Ter pessoas como donas de clubes é algo comum em outras grandes ligas da Europa, especialmente na Premier League, com a maioria dos clubes pertence a uma pessoa ou ao um grupo, a maioria estrangeiro. Há críticas também a isso na Inglaterra, mas é algo bastante comum e, em geral, os torcedores só querem que o clube seja bem administrado, seja lá quem for o dono.

Na Bundesliga, a regra de 50+1 diz que nenhuma pessoa ou instituição pode ter mais de 49% das ações e, assim, do direito de voto em um clube alemão profissional, de forma a prevenir a venda da maioria das ações a investidores externos. A ideia por trás disso é proteger os clubes de donos irresponsáveis e manter uma natureza democrática de clubes pertençam aos torcedores.
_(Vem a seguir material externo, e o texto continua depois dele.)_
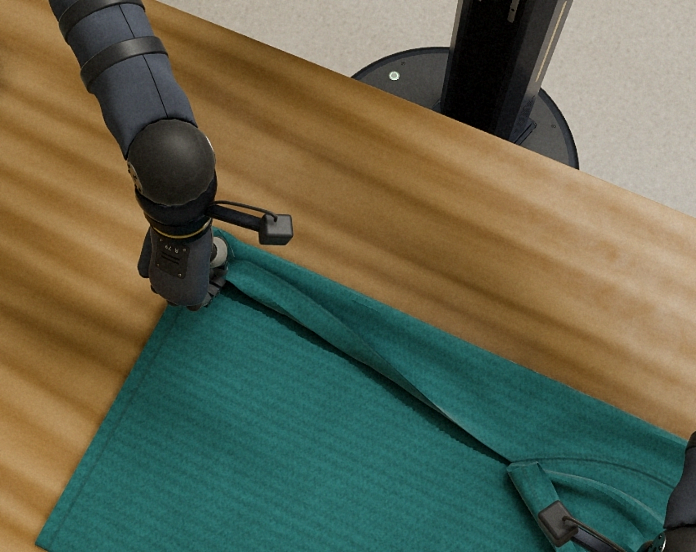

Um quarto dos clubes da Bundesliga atualmente não seguem a regra de 50+1, com alguns clubes tendo recebido direito a exceções.

Além do RB Leipzig e o polêmica investimento da Red Bull, há também a situação do Hannover, que tem Martin Kind como principal investidor. Ele parece pronto para tomar o controle das ações majoritárias do clube e é um dos críticos da regra. “Nós deveríamos acabar com a regra de 50+1 e desenvolver novas regulamentações”, afirmou Kind.

Com o apoio público do Bayern – que tem entre os seus acionistas empresas como a Adidas e a Audi -, a pressão sobre a Federação Alemã (DFB) deve aumentar. A discussão parece inevitável quando um quarto dos seus clubes na primeira divisão não cumprem totalmente a regra. Com tantas exceções, é hora da DFB rever a regra ou começar a cumpri-la de vez. O que não dá é para ser casuísta.